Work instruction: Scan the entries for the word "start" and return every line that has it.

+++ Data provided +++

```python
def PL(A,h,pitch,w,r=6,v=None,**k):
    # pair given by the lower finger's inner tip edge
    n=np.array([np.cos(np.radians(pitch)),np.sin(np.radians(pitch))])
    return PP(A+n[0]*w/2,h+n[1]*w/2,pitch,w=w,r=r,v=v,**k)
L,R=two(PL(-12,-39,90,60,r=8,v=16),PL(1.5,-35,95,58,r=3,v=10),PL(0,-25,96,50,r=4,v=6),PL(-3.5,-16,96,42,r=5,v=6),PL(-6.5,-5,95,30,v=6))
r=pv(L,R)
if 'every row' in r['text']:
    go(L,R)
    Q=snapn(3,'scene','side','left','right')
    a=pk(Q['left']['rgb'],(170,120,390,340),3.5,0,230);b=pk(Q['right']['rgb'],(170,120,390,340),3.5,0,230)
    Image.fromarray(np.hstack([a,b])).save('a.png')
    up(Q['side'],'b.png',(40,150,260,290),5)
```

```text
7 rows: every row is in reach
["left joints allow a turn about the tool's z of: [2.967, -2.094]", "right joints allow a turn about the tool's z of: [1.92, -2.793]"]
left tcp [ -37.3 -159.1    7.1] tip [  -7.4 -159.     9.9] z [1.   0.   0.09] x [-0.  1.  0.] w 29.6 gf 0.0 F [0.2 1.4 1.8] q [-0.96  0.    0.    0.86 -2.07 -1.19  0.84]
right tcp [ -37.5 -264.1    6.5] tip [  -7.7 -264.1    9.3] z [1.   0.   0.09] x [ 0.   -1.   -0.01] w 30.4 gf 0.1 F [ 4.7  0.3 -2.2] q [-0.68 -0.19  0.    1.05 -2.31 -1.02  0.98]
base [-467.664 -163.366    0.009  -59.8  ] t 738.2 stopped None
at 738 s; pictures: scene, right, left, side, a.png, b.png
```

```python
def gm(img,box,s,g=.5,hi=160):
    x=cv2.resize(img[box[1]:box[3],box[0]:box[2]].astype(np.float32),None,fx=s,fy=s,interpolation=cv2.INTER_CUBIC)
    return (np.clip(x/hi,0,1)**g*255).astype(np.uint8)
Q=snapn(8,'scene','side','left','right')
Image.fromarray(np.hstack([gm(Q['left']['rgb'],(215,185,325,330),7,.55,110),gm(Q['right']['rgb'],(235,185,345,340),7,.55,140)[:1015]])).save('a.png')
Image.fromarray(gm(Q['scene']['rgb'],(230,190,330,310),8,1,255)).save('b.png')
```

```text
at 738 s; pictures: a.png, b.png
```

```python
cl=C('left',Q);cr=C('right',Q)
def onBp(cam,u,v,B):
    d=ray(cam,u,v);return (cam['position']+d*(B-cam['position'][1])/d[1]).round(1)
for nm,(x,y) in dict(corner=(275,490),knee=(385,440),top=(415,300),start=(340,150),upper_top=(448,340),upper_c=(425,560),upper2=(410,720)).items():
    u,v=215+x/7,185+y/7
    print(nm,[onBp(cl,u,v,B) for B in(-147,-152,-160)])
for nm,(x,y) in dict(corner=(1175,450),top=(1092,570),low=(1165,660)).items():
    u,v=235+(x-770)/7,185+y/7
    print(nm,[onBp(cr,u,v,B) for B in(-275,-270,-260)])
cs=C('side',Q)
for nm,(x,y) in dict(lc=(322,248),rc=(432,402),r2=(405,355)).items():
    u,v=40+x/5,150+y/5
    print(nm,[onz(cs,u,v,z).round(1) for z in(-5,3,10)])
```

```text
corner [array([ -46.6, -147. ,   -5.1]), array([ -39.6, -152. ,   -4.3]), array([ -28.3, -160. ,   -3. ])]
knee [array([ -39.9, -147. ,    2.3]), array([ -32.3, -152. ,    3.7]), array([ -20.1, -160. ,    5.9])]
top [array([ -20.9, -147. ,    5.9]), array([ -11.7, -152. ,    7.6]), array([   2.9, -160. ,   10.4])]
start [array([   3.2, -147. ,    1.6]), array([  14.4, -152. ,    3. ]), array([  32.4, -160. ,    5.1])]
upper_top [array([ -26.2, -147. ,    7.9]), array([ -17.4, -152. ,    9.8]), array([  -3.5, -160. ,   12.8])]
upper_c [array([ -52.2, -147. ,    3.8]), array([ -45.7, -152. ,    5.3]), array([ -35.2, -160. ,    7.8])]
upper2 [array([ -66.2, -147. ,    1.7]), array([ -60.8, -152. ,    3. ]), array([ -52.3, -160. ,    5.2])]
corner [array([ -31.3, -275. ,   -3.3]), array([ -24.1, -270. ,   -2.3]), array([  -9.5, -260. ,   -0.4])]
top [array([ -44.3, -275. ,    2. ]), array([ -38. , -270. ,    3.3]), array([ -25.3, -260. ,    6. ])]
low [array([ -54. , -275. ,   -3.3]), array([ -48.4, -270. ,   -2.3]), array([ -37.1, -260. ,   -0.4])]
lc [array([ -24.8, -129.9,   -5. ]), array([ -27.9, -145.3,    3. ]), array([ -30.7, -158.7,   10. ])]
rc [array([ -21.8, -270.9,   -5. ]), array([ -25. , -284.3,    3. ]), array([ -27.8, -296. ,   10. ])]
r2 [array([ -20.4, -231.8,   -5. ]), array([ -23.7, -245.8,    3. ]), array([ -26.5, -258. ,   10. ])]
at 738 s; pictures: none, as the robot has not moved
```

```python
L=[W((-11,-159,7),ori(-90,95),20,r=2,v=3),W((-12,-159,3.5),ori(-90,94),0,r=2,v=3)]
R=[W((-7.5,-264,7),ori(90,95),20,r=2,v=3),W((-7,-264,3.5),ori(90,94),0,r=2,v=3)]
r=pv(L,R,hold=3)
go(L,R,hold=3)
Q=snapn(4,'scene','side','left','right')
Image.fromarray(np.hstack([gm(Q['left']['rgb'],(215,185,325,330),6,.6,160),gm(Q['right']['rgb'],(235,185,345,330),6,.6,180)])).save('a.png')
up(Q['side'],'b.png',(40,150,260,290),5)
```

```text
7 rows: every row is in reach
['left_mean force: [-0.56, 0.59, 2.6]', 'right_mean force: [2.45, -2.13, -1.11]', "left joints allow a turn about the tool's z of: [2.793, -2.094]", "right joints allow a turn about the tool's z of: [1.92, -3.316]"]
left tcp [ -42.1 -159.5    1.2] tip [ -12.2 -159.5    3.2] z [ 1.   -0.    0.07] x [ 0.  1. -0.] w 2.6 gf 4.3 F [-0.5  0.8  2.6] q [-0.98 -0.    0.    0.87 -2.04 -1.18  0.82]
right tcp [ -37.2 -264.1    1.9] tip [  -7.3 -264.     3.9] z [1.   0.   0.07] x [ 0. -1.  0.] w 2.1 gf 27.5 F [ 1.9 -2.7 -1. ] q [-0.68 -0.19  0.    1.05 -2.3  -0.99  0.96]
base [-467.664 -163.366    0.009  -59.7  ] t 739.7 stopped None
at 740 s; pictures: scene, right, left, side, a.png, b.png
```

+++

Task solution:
for nm,(x,y) in dict(corner=(275,490),knee=(385,440),top=(415,300),start=(340,150),upper_top=(448,340),upper_c=(425,560),upper2=(410,720)).items():
start [array([   3.2, -147. ,    1.6]), array([  14.4, -152. ,    3. ]), array([  32.4, -160. ,    5.1])]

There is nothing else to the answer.